Tuesday, June 19, 2012

The Difference Between FHA & VA Loans

By JaKaye Jesse

The main purpose of the Federal Housing Administration (FHA) and the Veterans Administration (VA) is to provide an opportunity for individuals with lower income to purchase a home. Both departments do not actually provide loans; they insure loans that are made to individuals by private lenders. Each program will take into consideration your credit rating. The main difference between the two programs is that FHA loans are open to the general public and VA loans are open to military personnel.

In 1934, during the Great Depression the Federal Housing Administration was created to give lower income individuals the chance to own a piece of the American dream. The department is part of the Department of Housing and Urban Development (HUD). HUD provides an added level of security by insuring the loans made by private insurers. One of the advantages of applying for a FHA loan is that you don’t need a high level of income to qualify.

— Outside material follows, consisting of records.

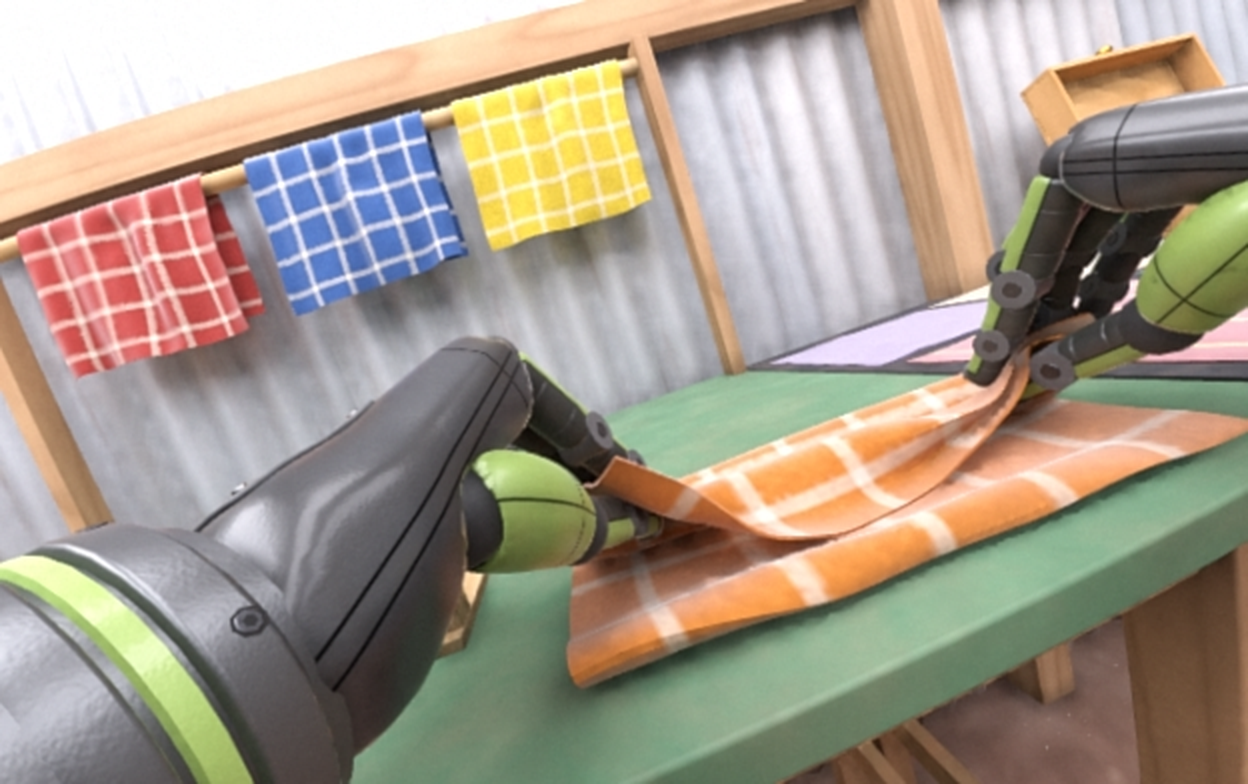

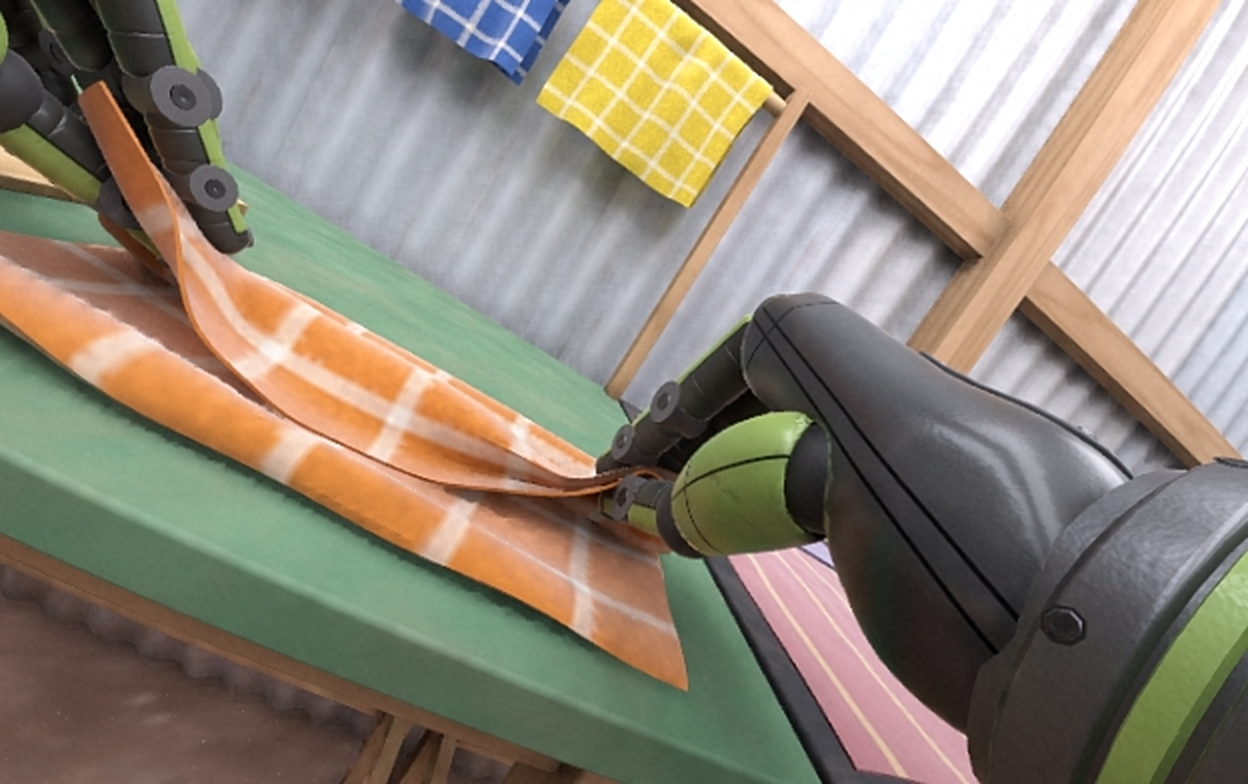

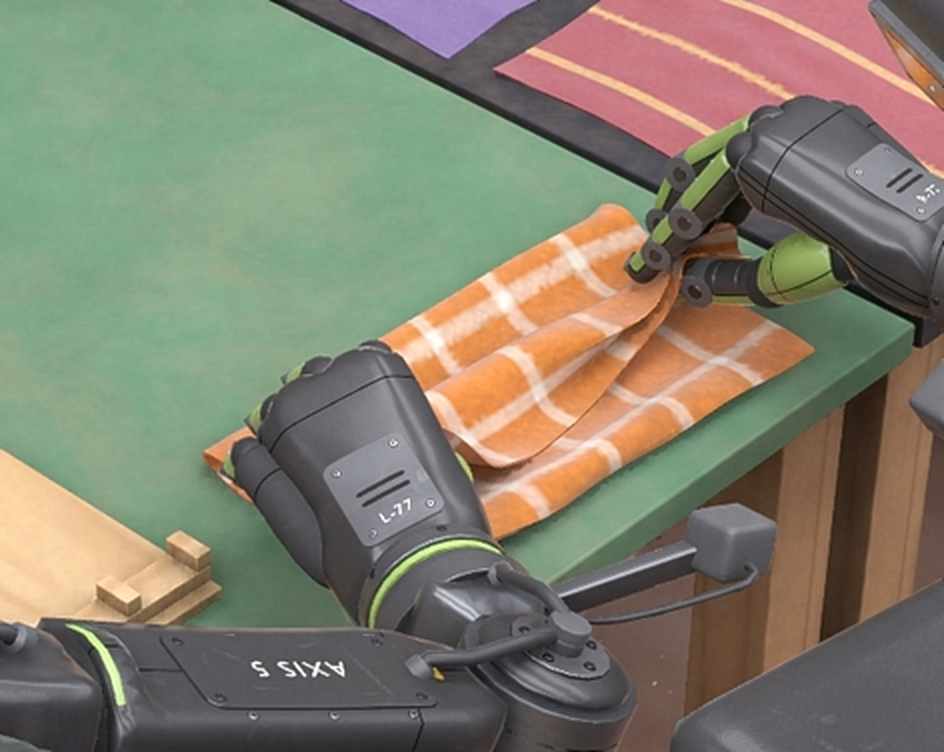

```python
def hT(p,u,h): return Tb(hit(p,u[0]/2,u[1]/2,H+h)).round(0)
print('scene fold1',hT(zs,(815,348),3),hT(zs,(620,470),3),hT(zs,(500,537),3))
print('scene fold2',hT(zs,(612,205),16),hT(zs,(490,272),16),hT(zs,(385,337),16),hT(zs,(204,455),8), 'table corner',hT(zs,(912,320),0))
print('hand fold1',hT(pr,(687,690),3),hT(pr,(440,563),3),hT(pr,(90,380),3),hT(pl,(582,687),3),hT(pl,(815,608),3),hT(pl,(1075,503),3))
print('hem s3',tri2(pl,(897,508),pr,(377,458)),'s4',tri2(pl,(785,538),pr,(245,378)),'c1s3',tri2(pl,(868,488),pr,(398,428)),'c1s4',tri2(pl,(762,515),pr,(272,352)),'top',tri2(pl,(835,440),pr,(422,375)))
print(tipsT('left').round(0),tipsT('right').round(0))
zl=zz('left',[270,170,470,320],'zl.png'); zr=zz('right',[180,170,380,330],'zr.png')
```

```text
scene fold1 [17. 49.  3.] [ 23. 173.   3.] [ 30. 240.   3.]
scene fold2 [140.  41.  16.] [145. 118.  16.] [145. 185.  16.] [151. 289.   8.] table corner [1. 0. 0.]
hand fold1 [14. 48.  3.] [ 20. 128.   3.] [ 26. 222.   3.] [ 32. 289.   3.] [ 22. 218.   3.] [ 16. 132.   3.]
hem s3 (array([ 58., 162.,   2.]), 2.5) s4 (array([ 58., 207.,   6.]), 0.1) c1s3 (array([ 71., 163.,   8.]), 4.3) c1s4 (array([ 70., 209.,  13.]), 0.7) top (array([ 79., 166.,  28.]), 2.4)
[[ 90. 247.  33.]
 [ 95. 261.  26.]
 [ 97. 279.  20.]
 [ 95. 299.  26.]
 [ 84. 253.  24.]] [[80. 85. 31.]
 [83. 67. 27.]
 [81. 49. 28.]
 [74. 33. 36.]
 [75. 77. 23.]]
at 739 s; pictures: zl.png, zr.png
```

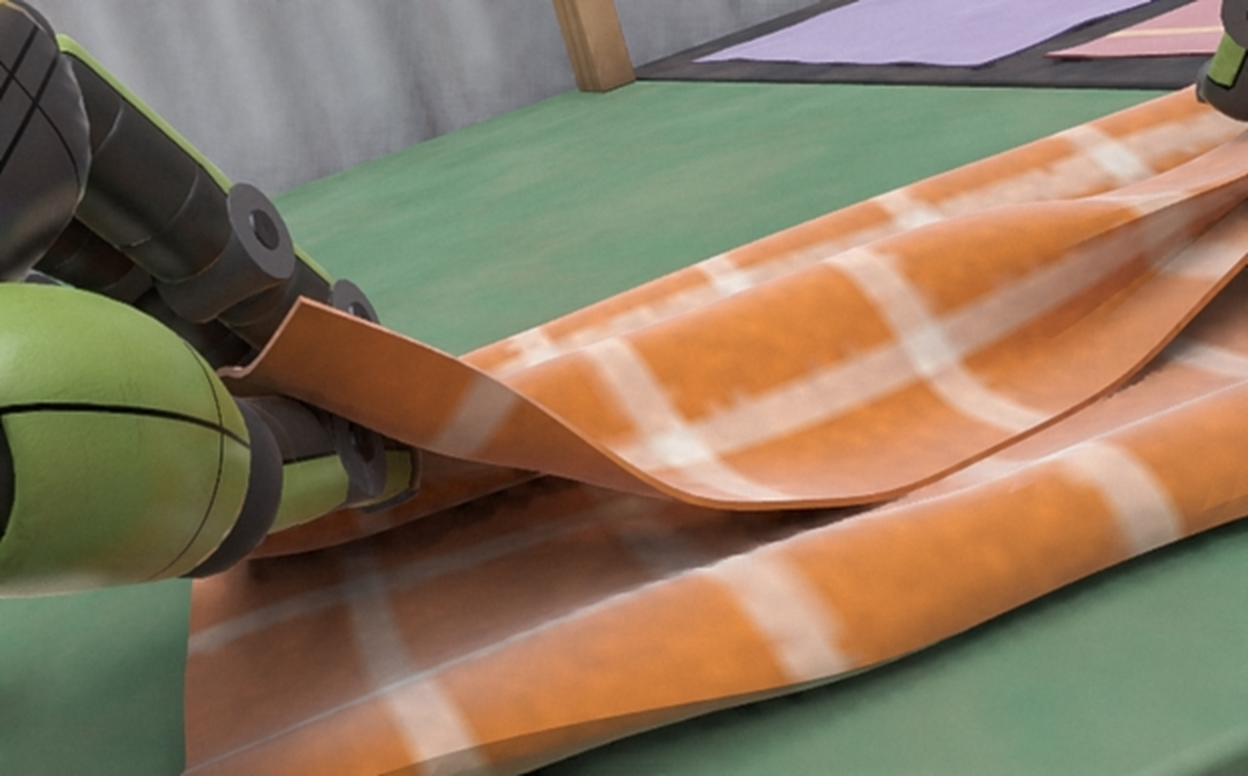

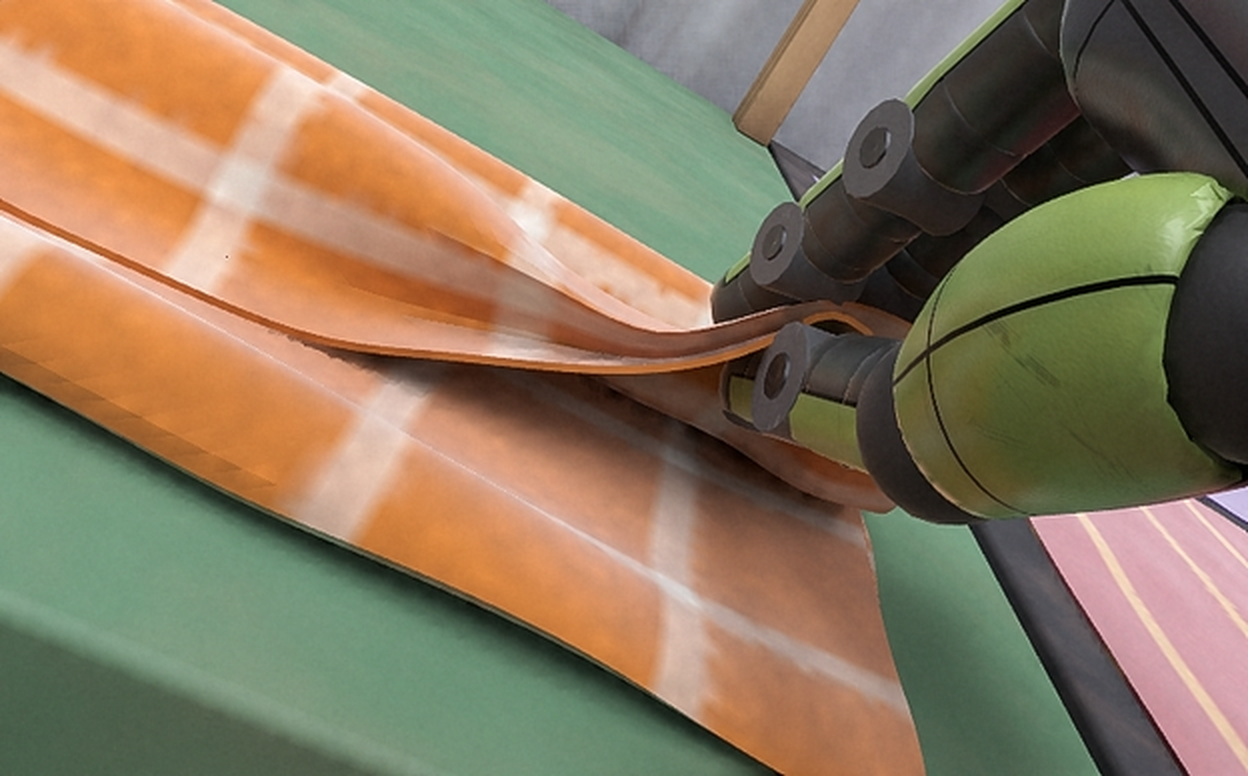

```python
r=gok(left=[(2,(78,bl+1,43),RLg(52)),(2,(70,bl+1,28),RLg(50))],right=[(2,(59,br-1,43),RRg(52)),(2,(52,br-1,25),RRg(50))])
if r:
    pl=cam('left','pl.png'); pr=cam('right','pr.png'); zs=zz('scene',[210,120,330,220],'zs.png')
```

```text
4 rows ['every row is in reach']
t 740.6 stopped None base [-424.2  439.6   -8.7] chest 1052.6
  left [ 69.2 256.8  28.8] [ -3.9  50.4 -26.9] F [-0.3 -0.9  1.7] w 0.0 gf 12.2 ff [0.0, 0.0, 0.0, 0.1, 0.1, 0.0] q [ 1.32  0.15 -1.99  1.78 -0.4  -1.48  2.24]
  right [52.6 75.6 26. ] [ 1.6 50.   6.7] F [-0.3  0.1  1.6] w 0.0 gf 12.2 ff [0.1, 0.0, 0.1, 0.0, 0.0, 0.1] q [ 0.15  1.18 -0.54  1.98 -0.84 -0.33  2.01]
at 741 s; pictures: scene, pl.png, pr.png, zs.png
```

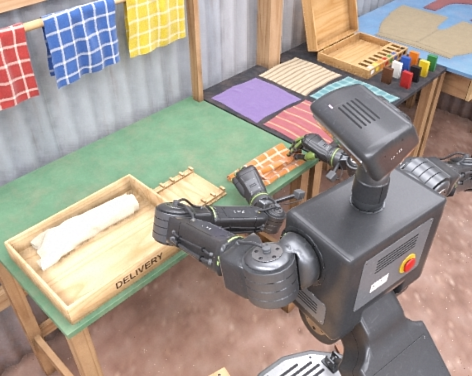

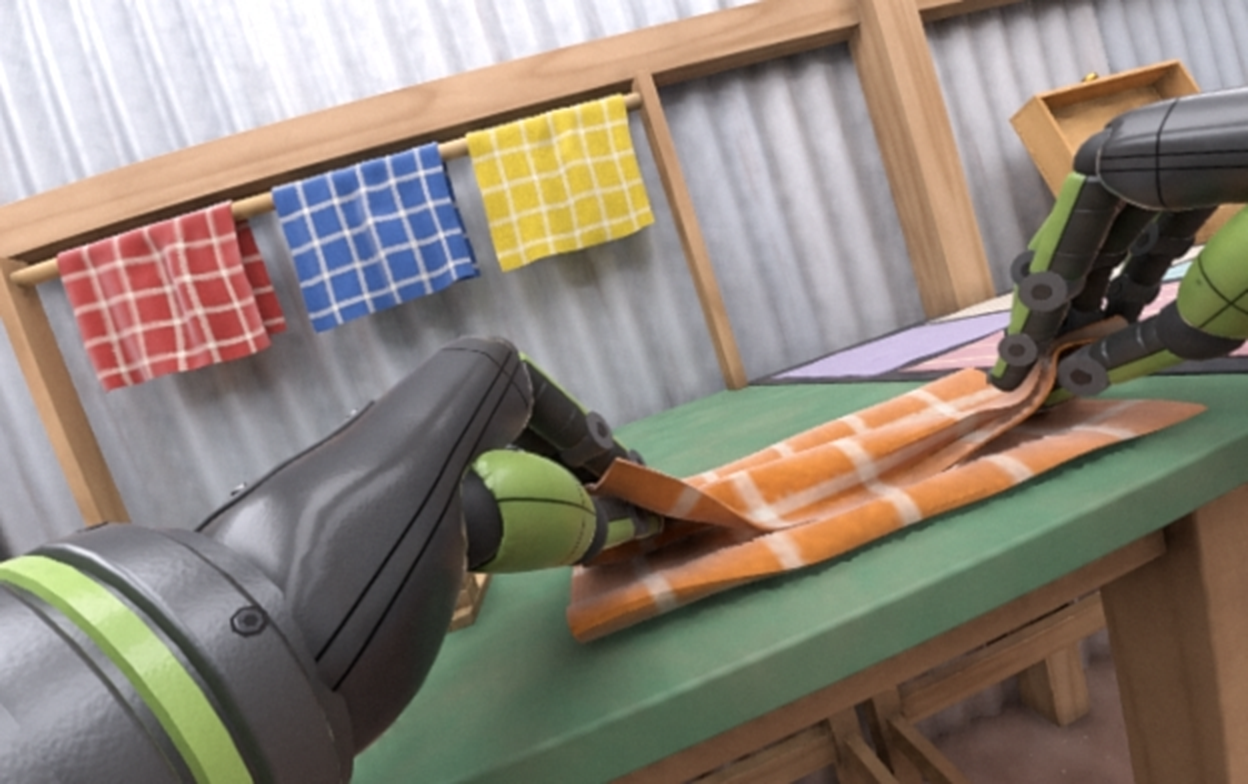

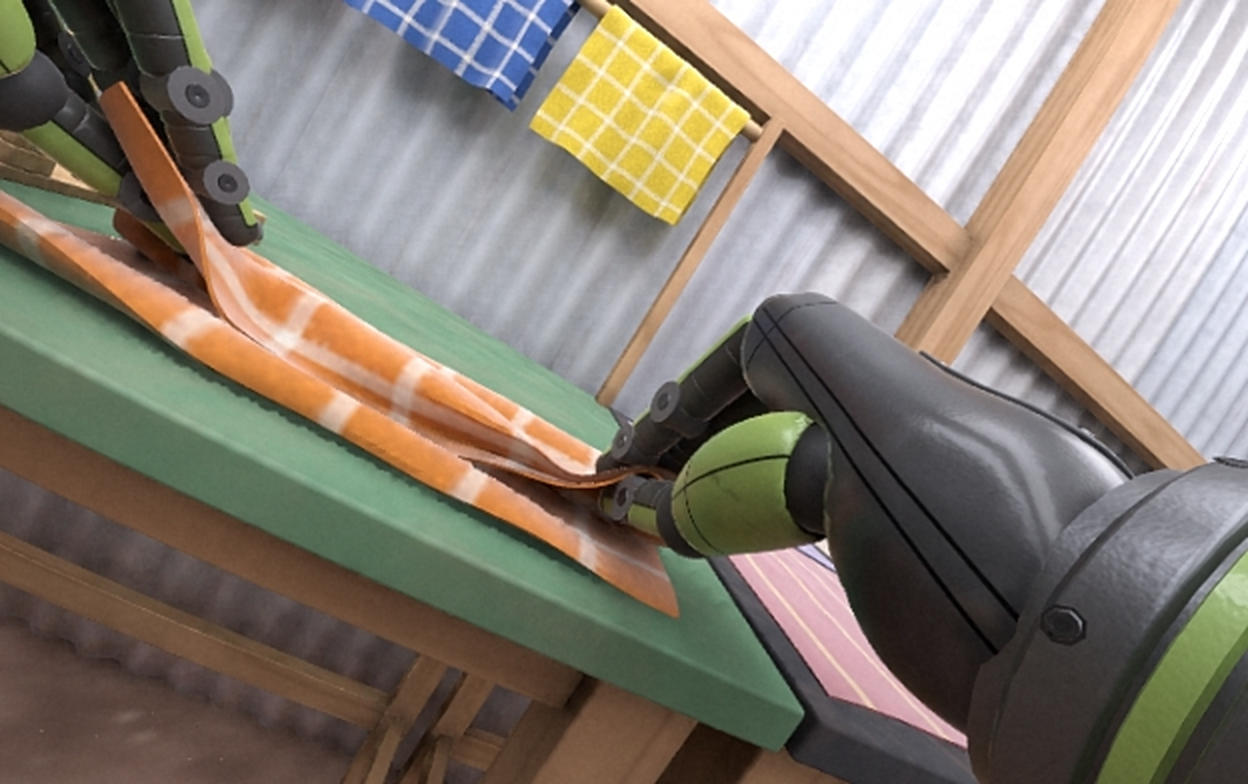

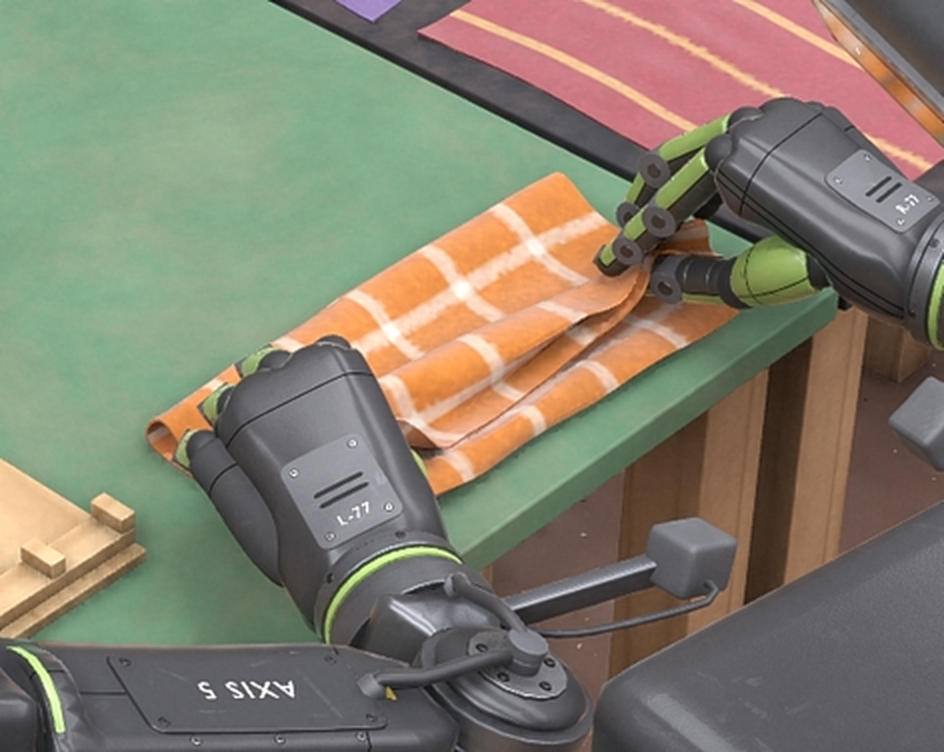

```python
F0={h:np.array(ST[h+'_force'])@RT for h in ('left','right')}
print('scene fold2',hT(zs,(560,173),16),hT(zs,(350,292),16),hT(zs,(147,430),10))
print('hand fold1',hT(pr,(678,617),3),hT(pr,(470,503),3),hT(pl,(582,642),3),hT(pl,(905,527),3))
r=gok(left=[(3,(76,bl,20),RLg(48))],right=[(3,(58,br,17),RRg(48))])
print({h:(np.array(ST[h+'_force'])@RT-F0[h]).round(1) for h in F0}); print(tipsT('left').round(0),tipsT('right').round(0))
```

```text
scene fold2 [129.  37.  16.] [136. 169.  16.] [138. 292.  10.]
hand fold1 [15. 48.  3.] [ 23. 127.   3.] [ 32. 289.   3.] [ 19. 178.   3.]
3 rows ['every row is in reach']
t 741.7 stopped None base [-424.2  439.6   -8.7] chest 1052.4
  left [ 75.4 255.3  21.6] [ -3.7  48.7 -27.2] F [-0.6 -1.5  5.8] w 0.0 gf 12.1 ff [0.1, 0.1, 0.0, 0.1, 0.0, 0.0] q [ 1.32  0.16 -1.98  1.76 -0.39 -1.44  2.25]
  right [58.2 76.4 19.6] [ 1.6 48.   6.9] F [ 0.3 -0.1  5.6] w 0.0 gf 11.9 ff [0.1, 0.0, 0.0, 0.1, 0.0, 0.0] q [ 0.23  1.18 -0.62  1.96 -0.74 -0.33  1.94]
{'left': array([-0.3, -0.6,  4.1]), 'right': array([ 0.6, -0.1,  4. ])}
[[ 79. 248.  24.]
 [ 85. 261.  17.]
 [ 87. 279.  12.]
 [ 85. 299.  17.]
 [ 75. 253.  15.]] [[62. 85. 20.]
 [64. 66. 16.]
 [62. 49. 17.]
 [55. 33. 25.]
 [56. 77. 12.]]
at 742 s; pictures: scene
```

The Veterans Administration Home Loan Guaranty Program was enacted as a part of the Serviceman’s Readjustment Act of 1944. The program is a part of the Veterans Administration and it insures loans made by private lenders to eligible program participants. The main advantage is that any current or former reservist of the armed service can apply to the home loan program without income level restriction. Eligibility is determined by the VA.

FHA loans requires a down payment as low as 3 percent of the home purchase price versus the 20 percent down payment usually required to purchase a home.

VA loans do not have a required minimal down payment. The down payment for a VA loan can be as low as 0 percent on a home up to $417,000. All program participants can apply for a loan over and over again as long as they meet the VA requirements.

FHA and VA loans both offer low interest rates that are generally below the standard market rate. Monthly payments will be low on a newly purchased home.

FHA and VA loans prohibit certain types of fees charged by private lenders, escrow companies, settlement agencies and title companies. These fees are usually paid by the seller, but the catch is that the seller may not want to negotiate or be flexible with the price of the home.

FHA loans require the program participant to pay a Mortgage Insurance Premium (MID) which is usually higher than for a conventional program loan. For FHA loans, the program participant will be charged an MID that is equal to 1.5 percent of the purchase price of the home and a renewal premium of .500 percent for the subsequent years of the loan. The MID can be financed into the mortgage.

VA loans usually require that the participant pay a funding fee, but the fee can be added and financed into the loan. If the program participant can prove disability, a fee exemption is applied.